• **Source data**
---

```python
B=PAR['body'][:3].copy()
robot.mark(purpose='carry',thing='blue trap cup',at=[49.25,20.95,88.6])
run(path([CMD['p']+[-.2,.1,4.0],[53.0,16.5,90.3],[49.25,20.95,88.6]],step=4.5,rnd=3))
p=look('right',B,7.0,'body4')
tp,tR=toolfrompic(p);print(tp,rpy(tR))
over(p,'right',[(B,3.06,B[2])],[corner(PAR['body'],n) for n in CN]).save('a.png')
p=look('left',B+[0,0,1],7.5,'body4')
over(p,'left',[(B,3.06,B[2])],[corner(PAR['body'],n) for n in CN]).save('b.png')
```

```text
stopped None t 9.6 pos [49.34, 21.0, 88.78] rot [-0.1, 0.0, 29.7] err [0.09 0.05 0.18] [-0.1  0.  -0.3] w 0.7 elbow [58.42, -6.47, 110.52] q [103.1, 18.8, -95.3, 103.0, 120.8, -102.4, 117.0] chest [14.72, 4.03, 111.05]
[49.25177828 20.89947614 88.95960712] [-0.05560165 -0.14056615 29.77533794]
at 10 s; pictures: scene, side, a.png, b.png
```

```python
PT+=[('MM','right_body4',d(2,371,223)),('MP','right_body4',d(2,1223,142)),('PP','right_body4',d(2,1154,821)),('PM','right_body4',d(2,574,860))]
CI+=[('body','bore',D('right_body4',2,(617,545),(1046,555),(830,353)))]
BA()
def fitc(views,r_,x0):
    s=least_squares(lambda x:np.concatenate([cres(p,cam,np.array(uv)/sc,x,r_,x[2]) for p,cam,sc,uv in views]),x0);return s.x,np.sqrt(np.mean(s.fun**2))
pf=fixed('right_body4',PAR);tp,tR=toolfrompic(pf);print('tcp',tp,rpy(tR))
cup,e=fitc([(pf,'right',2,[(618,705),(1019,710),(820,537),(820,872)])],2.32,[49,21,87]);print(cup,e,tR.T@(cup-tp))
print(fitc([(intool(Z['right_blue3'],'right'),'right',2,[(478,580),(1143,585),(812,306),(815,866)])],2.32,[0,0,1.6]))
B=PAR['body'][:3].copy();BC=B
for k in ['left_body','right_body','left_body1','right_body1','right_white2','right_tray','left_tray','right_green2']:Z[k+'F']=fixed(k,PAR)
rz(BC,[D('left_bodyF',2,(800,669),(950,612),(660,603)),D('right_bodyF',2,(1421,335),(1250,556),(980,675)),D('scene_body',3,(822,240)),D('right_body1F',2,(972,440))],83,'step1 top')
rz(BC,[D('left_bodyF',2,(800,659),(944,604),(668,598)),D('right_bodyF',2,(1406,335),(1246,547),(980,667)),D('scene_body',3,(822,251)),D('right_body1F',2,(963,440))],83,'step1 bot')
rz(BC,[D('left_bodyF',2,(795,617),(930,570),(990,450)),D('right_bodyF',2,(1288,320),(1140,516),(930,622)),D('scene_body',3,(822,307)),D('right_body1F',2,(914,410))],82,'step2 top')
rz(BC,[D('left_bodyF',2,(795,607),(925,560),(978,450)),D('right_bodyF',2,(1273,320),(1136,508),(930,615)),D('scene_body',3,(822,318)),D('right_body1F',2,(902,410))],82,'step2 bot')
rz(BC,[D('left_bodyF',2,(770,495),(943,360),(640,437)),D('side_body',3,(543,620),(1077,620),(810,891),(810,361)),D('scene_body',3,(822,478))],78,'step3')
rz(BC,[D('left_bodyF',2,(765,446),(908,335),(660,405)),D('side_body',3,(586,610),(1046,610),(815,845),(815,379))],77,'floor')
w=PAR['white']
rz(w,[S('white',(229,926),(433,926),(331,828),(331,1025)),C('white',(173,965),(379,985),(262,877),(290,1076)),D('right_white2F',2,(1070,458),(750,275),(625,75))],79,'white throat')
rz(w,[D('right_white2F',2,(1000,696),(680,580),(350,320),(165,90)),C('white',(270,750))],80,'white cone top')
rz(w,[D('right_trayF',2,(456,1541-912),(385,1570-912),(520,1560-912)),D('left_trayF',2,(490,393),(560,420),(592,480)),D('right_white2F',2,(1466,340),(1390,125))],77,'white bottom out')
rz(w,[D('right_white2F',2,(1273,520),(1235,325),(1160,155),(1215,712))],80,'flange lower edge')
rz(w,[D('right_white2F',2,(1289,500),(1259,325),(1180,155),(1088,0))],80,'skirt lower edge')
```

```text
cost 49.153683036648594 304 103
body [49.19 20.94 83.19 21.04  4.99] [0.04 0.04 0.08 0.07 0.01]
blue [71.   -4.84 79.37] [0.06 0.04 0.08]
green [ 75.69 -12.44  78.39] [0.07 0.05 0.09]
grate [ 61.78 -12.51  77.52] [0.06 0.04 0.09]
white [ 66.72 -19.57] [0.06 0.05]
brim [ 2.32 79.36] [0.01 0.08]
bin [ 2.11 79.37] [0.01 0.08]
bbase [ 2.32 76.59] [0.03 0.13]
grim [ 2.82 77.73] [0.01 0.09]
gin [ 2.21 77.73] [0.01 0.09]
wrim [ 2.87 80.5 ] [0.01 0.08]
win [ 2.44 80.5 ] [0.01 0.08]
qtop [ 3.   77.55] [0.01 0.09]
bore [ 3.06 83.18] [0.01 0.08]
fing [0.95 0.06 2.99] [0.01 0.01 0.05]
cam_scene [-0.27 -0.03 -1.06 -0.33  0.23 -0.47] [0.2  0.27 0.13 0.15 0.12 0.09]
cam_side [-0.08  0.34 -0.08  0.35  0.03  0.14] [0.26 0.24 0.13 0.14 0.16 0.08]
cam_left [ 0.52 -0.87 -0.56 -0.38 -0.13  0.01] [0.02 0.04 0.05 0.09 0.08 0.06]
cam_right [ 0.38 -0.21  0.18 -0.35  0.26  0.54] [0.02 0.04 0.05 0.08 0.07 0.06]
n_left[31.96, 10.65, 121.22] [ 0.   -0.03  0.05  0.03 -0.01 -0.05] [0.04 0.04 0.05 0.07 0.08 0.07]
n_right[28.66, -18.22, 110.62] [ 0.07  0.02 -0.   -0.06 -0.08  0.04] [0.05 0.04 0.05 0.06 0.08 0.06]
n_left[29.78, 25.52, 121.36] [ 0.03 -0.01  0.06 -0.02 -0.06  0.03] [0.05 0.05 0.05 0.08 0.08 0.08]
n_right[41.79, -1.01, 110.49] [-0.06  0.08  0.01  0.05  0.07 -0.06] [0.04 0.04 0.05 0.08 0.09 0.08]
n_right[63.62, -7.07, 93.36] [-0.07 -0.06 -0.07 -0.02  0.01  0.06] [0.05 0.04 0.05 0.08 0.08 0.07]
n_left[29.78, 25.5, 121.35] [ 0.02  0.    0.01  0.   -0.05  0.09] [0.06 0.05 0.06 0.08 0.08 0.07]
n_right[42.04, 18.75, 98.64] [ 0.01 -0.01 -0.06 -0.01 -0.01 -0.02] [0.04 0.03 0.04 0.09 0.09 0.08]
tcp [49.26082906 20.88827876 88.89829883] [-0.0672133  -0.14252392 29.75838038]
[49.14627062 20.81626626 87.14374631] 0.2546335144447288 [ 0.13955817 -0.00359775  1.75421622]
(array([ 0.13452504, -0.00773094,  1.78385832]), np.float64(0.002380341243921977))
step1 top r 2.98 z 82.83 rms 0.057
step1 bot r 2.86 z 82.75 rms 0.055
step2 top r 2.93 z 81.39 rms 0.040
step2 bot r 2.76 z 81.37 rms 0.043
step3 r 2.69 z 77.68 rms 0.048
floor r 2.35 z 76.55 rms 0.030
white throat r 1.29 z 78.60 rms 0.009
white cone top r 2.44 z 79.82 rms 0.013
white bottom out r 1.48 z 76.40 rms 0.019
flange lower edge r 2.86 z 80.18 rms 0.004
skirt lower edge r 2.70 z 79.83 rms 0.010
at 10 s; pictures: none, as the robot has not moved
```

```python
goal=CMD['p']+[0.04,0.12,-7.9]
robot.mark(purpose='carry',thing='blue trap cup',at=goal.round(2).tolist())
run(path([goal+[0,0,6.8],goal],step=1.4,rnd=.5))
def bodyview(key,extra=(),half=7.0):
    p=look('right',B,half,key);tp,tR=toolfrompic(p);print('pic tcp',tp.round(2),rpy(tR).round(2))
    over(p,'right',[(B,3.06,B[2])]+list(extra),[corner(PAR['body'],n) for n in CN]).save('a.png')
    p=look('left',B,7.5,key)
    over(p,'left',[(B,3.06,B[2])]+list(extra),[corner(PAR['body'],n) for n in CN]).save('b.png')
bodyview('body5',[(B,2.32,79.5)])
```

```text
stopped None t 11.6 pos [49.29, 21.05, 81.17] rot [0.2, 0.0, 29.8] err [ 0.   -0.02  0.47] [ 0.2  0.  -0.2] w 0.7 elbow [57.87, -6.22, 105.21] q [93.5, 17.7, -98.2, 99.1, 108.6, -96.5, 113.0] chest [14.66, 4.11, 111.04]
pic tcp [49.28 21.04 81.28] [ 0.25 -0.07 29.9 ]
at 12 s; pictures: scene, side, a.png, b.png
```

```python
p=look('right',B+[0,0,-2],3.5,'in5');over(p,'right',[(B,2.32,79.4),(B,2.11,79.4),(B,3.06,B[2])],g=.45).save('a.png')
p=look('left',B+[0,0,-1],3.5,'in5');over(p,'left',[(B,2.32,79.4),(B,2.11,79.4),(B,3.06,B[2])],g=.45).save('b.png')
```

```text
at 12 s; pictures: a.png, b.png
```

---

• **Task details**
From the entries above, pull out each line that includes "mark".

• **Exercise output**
robot.mark(purpose='carry',thing='blue trap cup',at=[49.25,20.95,88.6])
robot.mark(purpose='carry',thing='blue trap cup',at=goal.round(2).tolist())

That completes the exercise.